On the other hand, Milton had his own tough journey that led him to Tucson. He said, “There are a lot of things from my childhood that I can’t remember.” On his first day with his new parents, they beat him, tied him up, and said he would be their slave. “I agreed because I didn’t know what a slave was. I was just a kid,” he said. Milton kept being treated badly; he was locked in a barn and only given peanut butter and milk to eat. One day, he asked why they treated him like that, and he was told it was to “keep him in line.” “If you’re scared, you’ll do what I say,” John told him. Eventually, he went to live with his aunt and uncle. He went to high school and helped with an egg delivery business.

Later, Milton started living with his friend’s family. He realized that his adoptive parents were actually foster parents. “I thought I was adopted,” he said. “I don’t know how they got away with it.” He had some problems and ended up in a mental hospital, where doctors said he had schizophrenia. He left the hospital in 1967 and moved to Chicago, then later settled in Tucson. “My in-laws gave us $500, and we moved to Arizona,” he said.

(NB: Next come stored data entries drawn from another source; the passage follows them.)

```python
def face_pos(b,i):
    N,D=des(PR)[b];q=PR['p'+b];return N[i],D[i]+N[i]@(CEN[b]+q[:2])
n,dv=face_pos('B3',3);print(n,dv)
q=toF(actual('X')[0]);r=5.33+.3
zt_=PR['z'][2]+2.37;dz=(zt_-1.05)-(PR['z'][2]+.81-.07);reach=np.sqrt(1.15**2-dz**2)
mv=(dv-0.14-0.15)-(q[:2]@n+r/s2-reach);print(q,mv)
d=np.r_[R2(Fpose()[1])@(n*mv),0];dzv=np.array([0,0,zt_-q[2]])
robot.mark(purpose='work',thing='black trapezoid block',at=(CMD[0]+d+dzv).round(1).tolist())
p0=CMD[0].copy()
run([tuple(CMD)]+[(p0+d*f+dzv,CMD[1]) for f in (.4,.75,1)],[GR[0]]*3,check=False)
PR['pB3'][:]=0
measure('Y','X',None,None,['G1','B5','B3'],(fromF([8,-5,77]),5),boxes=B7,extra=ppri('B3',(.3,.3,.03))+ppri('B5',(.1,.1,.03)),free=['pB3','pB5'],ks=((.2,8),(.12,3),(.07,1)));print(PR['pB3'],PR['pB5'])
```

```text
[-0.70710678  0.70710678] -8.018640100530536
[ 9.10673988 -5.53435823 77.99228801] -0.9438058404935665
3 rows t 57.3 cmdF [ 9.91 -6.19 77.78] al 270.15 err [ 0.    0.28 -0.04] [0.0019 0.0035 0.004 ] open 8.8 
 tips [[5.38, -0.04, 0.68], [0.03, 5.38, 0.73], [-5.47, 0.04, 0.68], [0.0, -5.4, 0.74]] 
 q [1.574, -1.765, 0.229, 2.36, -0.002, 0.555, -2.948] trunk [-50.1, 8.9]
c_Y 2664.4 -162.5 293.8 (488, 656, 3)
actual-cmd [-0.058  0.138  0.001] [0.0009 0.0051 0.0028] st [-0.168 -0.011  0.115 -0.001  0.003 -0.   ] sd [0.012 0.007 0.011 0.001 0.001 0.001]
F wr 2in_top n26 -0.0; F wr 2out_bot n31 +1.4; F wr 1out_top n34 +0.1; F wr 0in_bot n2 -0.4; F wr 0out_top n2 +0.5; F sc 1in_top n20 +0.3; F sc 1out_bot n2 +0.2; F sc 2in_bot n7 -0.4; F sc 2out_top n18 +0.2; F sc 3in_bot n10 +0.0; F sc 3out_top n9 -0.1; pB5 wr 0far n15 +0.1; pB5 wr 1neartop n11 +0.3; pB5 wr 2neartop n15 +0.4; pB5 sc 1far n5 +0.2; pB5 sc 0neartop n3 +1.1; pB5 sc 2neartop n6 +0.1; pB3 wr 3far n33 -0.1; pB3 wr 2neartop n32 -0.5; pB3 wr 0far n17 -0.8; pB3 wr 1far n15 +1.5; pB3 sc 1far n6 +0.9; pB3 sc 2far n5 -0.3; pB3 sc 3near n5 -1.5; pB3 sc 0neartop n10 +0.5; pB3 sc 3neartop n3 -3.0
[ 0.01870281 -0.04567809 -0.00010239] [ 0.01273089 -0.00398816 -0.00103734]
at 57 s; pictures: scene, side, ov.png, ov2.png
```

The Zoetemans. RaeAnne is on the far left, and Milton is on the far right. Image Credit: Public Domain

Meeting Lucille

Like his sister, Milton also met their birth mother many years after she put them up for sale. In 1970, he stayed with her for a month. But he got into a fight with her husband, and the husband got arrested. So, Lucille kicked Milton out. “My birth mother never loved me,” he said. “She never said sorry for selling me. She hated me so much that she didn’t care.”

Sue Ellen

Sue Ellen didn’t have any official papers about her adoption, but she thought she was adopted in a proper way by a couple named Johnson. Unfortunately, she died from lung disease in 2013, but she got to see Rae again before that. “It’s great. I love her,” Sue Ellen wrote about her sister. On the other hand, she had harsh words for their biological mom, saying, “She deserves to be in hell burning.”

The Youngest to Go

Their youngest brother, David, who was born as Bedford Chalifoux, wasn’t one of the kids for sale. Instead, he was taken from his mom and given to the McDaniels because they couldn’t have kids of their own. “I had bed bug bites all over me,” he said. “It was a really bad situation.” His adoption papers say that his dad left them, and he couldn’t go back home because he had a criminal record in Cook County, Illinois.